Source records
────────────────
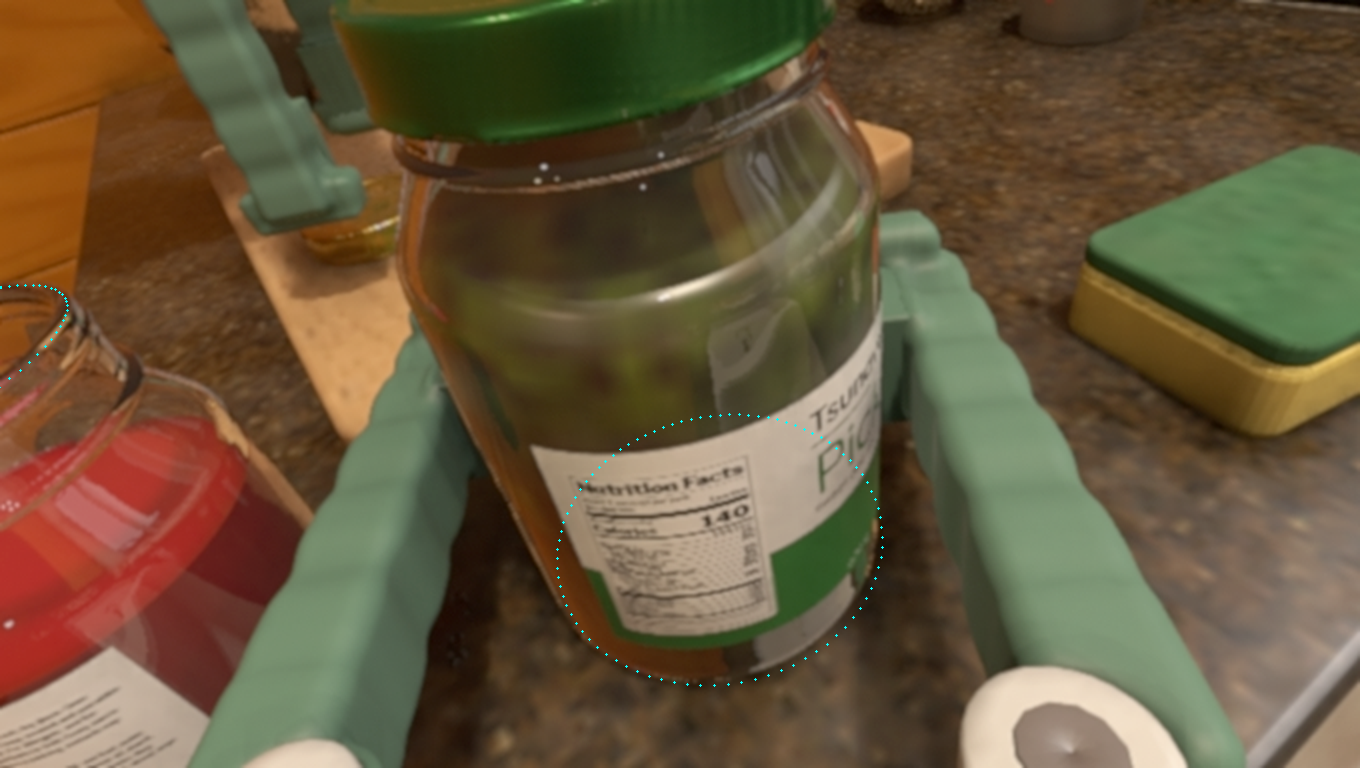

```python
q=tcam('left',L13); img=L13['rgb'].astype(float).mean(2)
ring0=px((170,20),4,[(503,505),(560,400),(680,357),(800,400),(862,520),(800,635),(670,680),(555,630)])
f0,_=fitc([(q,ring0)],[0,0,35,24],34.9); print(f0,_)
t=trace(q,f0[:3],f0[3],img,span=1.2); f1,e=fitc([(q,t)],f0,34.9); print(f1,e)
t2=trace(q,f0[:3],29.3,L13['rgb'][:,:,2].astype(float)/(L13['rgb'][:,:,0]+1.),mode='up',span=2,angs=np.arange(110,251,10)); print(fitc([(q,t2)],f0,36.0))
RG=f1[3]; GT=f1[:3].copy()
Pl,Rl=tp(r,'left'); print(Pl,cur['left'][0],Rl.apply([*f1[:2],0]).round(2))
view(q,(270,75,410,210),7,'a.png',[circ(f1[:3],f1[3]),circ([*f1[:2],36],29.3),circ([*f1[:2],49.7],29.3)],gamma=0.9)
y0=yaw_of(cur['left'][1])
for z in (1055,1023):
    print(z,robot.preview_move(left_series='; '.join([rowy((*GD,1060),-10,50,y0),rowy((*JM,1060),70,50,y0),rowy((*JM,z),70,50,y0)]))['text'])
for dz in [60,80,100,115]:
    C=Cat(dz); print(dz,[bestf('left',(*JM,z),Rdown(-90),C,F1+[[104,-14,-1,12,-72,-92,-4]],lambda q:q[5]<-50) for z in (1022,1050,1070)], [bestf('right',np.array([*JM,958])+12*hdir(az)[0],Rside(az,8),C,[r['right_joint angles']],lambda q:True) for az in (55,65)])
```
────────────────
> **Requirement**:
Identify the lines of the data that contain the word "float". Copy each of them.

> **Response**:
q=tcam('left',L13); img=L13['rgb'].astype(float).mean(2)
t2=trace(q,f0[:3],29.3,L13['rgb'][:,:,2].astype(float)/(L13['rgb'][:,:,0]+1.),mode='up',span=2,angs=np.arange(110,251,10)); print(fitc([(q,t2)],f0,36.0))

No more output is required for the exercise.